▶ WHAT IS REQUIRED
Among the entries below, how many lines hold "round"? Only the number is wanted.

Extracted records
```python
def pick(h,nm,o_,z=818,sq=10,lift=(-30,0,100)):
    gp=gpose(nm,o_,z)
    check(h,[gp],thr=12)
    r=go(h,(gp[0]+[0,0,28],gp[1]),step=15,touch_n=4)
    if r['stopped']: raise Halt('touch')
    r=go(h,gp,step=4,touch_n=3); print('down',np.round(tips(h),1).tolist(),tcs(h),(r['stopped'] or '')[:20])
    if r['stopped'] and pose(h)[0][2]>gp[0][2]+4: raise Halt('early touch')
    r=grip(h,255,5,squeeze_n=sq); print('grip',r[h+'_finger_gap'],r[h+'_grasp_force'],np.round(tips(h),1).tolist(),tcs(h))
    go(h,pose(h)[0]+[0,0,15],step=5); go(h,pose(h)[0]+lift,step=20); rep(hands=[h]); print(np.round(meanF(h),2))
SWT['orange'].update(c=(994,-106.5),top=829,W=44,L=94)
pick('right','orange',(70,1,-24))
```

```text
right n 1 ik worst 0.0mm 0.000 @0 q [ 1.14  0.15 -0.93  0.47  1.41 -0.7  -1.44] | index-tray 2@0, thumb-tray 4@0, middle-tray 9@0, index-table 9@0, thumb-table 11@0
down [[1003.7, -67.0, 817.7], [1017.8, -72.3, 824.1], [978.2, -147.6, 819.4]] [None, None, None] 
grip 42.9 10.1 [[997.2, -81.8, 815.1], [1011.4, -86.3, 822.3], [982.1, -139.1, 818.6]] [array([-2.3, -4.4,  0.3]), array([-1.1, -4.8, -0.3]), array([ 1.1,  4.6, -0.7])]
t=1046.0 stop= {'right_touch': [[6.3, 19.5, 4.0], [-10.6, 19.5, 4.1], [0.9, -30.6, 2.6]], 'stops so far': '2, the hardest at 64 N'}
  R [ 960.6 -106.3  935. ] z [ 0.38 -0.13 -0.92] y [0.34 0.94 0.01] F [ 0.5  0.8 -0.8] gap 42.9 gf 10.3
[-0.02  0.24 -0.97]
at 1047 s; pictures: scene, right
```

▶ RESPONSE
3